The expedition's return to Boston was also met with jeers. Dudley's commissioners were sarcastically called "the three Port Royal worthies" and "the three champions". Dudley's reports of the affair minimized its failings, pointing out that many plantations around Port-Royal had been destroyed during the two sieges. Dudley also refused to make inquiries into the expedition's failure, fearing the blame would be placed on him. Subercase, concerned that the British might return the following year, worked to strengthen the fortifications at Port-Royal. He also built a small warship to assist in the colony's defenses, and convinced Morpain to raid New England shipping. The privateer was so successful that by the end of 1708 Port-Royal was overcrowded with prisoners from the captured prizes.
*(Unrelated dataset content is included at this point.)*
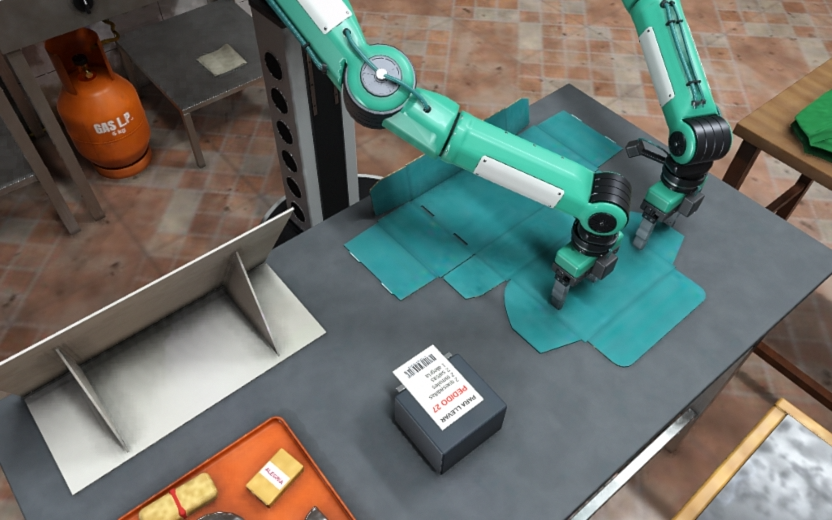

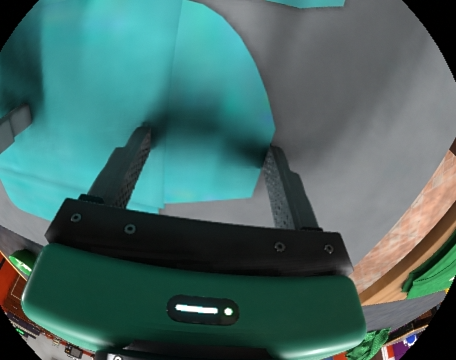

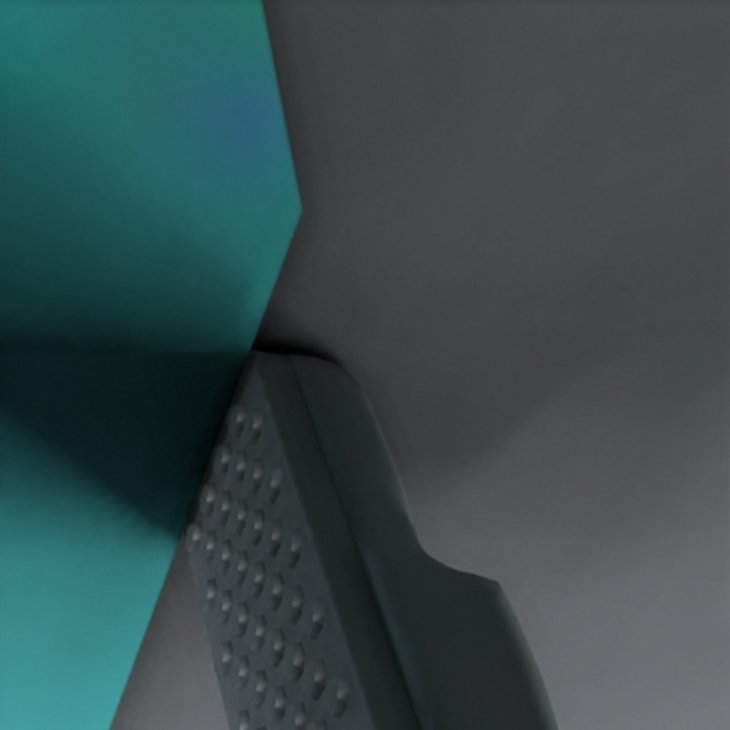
None of this helped save Port-Royal from the next attack, since France failed to send any significant support, while the British mobilized larger and better-organized forces. Vetch, with support from Dudley, Boston merchants, and the New England fishing community, successfully lobbied Queen Anne for military support for an expedition to conquer all of New France in 1709. This prompted the colonists to mobilize in the expectation that troops would arrive from England; their efforts were aborted when the promised military support failed to materialize. Vetch and Francis Nicholson returned to England in its aftermath, and again secured promises of military support for an attempt on Port-Royal in 1710. In the summer of 1710, a fleet arrived in Boston carrying 400 marines. Augmented by colonial regiments, this force captured Port-Royal after a third siege in 1710.